In einer der durchgeführten Studien wurden Männern und Frauen verschiedene sexuelle Szenarien gezeigt, von heterosexuellen, homosexuellen und gewalt-involvierenden Pornos bis hin zum sexuellen Akt von Bonobos. Während der Durchführung der Studie sollten die Teilnehmer/innen ihr psychisches Erregungslevel angeben und gleichzeitig wurde die physische Erregung der Genitalien gemessen. Während Männer in der Regel eine Übereinstimmung der physischen und psychischen Erregung von 50% aufwiesen, waren es bei Frauen gerade mal 10% Übereinstimmung.
MÄNNER SIND SELEKTIVER
Zusätzlich war auch deutlich, dass Männer eher von den Pornos erregt wurden, die auch ihren eigenen sexuellen Präferenzen entsprechen (z. B. heterosexuelle Männer eher beim Sex heterosexueller Paare oder zweier Frauen). Frauen hingegen waren bei so gut wie jeder gezeigten Art des Sexes physisch erregt. Allerdings gaben sie gleichzeitig oft an, keine oder nur wenig (psychische) Erregung bei sich selbst wahrzunehmen. Es kann also sein, dass die Vagina der Frau feucht wird, weil sie (ihr Köper) einen Trigger im Alltag als deutlich sexuell relevante Information wahrnimmt.
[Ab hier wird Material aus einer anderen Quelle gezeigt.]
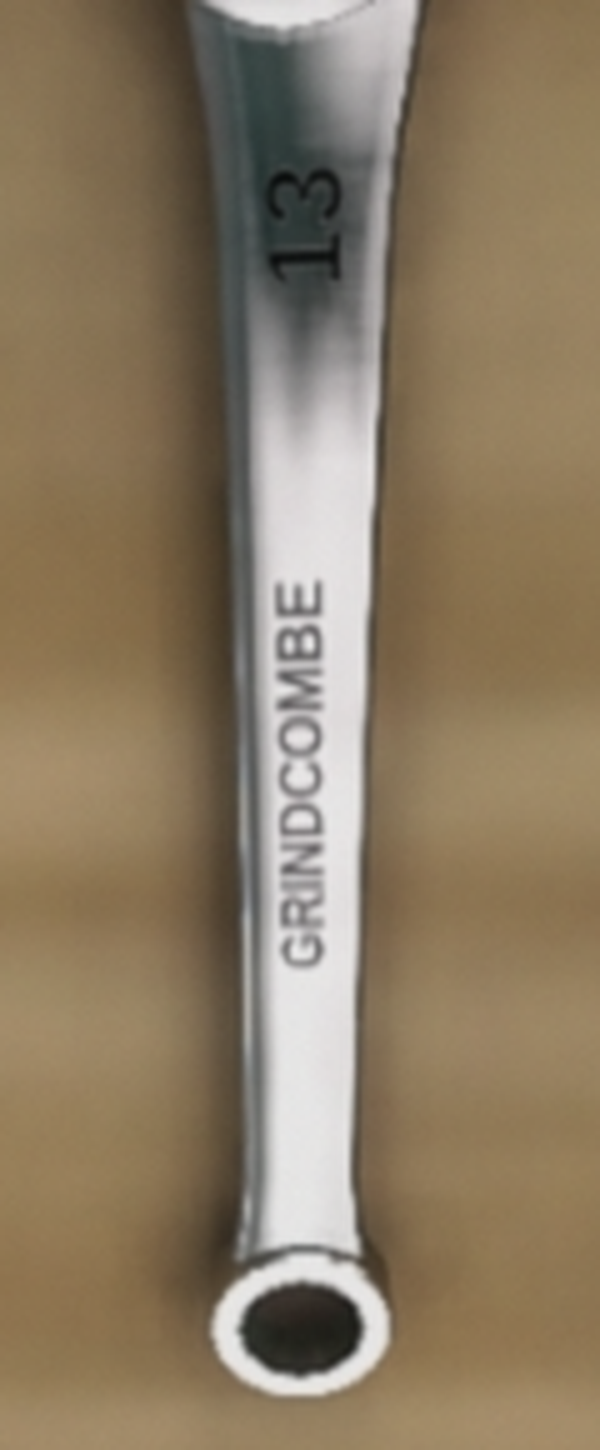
Was aber nicht bedeutet, dass sie auch bereit für Sex ist oder das Verlangen danach hat. Anders herum kann es aber auch sein, dass der Kopf bereit ist, der Körper aber noch nicht.
Liebevoller mit uns selbst umgehen und die Botschaft raus in die Welt tragen! Erregung ist nicht gleich Verlangen!
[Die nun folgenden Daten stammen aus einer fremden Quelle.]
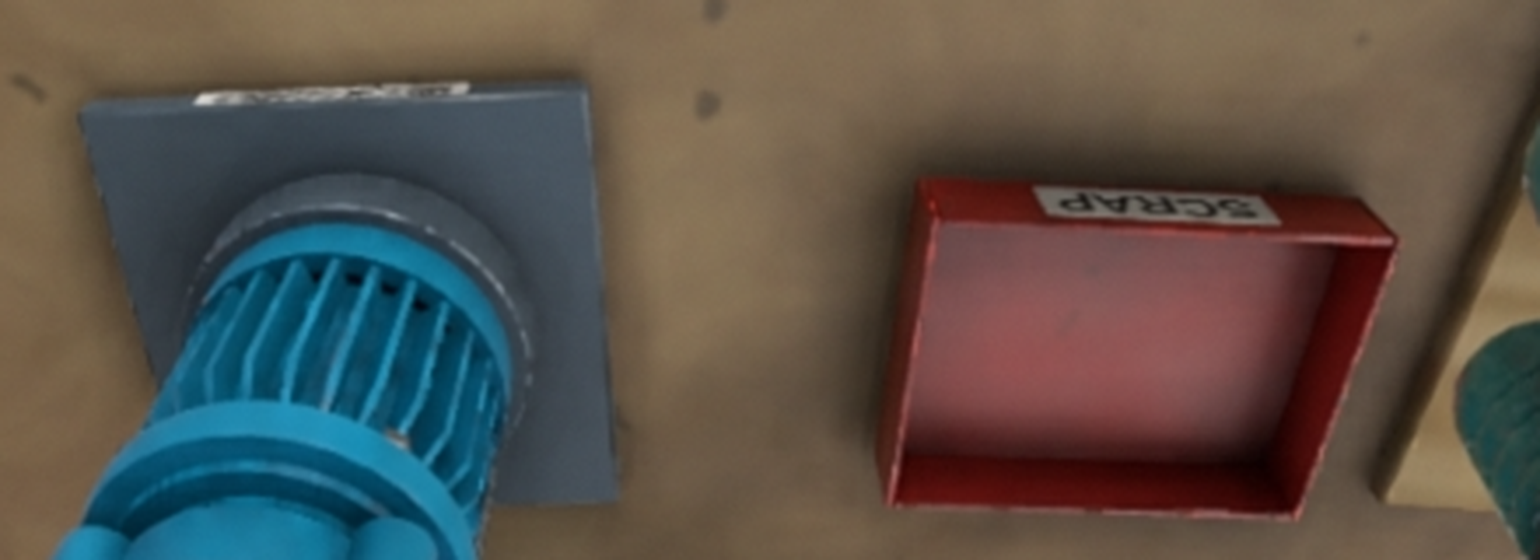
Soweit die wissenschaftliche Annäherung an das Thema „Nichtübereinstimmung der Erregung“. Aber was bedeutet das im Alltag? Liebevoller mit uns selbst umgehen und die Botschaft raus in die Welt tragen! Erregung ist nicht gleich Verlangen!
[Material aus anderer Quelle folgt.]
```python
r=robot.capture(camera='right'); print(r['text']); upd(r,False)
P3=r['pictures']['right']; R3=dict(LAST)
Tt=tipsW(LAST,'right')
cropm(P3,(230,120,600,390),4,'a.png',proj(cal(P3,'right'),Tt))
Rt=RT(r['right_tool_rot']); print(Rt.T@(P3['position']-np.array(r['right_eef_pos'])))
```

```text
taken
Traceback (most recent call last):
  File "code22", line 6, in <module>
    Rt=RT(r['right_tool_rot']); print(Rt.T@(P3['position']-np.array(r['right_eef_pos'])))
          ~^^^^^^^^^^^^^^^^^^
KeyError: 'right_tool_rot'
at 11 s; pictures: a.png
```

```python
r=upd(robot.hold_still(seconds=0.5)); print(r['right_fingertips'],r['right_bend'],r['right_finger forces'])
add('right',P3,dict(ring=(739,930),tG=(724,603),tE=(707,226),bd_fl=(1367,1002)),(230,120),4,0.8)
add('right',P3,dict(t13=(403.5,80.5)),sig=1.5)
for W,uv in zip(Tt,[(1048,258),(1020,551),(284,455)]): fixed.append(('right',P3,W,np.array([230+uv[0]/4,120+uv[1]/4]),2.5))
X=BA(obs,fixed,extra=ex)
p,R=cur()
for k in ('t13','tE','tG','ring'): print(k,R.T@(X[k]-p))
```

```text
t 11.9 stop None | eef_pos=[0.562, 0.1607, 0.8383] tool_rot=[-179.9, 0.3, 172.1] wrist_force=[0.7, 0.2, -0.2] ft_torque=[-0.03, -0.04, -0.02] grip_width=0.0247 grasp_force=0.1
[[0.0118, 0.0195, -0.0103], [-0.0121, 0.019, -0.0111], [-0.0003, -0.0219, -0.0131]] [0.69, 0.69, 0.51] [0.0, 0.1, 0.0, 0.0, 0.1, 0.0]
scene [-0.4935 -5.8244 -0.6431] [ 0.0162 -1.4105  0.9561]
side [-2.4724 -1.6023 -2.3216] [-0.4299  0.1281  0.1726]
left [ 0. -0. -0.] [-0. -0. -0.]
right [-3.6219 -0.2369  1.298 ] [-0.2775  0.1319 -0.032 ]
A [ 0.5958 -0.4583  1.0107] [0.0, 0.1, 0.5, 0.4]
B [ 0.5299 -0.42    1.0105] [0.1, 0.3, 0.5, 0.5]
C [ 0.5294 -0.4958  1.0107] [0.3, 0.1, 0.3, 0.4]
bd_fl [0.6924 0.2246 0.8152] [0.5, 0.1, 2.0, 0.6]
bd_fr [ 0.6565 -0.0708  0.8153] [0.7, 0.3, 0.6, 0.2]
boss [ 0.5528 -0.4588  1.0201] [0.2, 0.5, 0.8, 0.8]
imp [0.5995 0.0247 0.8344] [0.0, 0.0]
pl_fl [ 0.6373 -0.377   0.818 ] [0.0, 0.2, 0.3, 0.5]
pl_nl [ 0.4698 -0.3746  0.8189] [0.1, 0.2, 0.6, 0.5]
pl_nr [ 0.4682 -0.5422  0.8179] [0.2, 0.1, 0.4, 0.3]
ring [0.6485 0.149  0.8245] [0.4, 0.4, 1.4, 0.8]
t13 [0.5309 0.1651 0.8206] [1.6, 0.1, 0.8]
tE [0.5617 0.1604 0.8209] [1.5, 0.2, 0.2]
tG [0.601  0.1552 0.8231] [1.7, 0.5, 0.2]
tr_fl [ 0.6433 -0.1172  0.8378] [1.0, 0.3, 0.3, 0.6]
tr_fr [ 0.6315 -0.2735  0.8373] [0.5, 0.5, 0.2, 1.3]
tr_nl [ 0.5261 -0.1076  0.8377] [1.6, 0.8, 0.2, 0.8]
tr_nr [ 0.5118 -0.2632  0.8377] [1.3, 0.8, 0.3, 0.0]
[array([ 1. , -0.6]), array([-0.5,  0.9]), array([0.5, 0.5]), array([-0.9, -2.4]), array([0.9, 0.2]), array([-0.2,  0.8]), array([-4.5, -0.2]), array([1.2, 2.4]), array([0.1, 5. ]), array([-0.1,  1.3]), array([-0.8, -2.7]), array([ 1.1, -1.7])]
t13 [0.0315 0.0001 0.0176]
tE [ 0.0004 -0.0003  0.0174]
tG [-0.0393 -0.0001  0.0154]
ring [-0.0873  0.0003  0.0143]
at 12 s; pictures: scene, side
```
Die Relevanz für unseren Alltag lässt sich von zwei Seiten betrachten. Denn vielleicht kennt ihr diesen Moment, wenn ihr eigentlich schon richtig heiß seid, euch total bereit für den Sex fühlt und euer/eure Partner*in sich gerade den Weg in eure Unterhose bahnt. Der Moment in dem ihr die Finger eures/eurer Partner*in an eurer Vulva spürt und gleichzeitig auch spürt, dass dort unten gerade eher Wüste als Feuchtgebiet herrscht. Und dann gibt es oft diese Millisekunde der Unsicherheit, auf beiden Seiten. Der/die Partner*in denkt vielleicht „Warum ist sie noch nicht feucht? Will sie doch nicht?“ und ihr selbst habt vielleicht ein „Shit, was ist da denn los? Ich bin doch geil!“ im Kopf. Ab heute, könnt ihr euch in einem solchen Moment einfach entspannen, zum Gleitgel greifen und bei komischen Blicken auf oben genannte Studien verweisen!
DIE GEFAHR DER FEHLINTERPRETATION
Allerding kann die andere Seite dieses Phänomens auch gefährlich sein. Nämlich dann, wenn eine Frau sich einer Situation ausgesetzt fühlt, in der sie definitiv keine Lust empfindet, ihr Körper aber vermeintliche Lust signalisiert, weil ihre Vagina feucht wird. So ist der Satz „Ich merke doch, dass es dir gefällt“ mehr als fehl am Platz, wenn eine Frau verbal signalisiert keinen Spaß an der Situation zu haben. Im schlimmsten Falle kann es eben auch bei einer Vergewaltigung sein, dass der Mann denkt, die Frau hätte Spaß, da sie ja feucht ist. Dem entsprechend ist eine feuchte Vagina also nicht das Einverständnis zum Geschlechtsverkehr!
WORAN ERKENNT IHR DANN, WAS FRAU WIRKLICH WILL?
Am Ende ist es doch wieder die verbale Kommunikation, die jeden Zweifel aus dem Weg räumen kann. Vorausgesetzt, dass die Frau ehrlich sagt, was sie fühlt und möchte. Fragen ist also besser als annehmen und der selbstbestimmte Griff zum Gleitgel im Zweifel die Antwort, die der*die Partner*in in dem Moment braucht. Und Gleitgel ist sowieso immer eine gute Idee!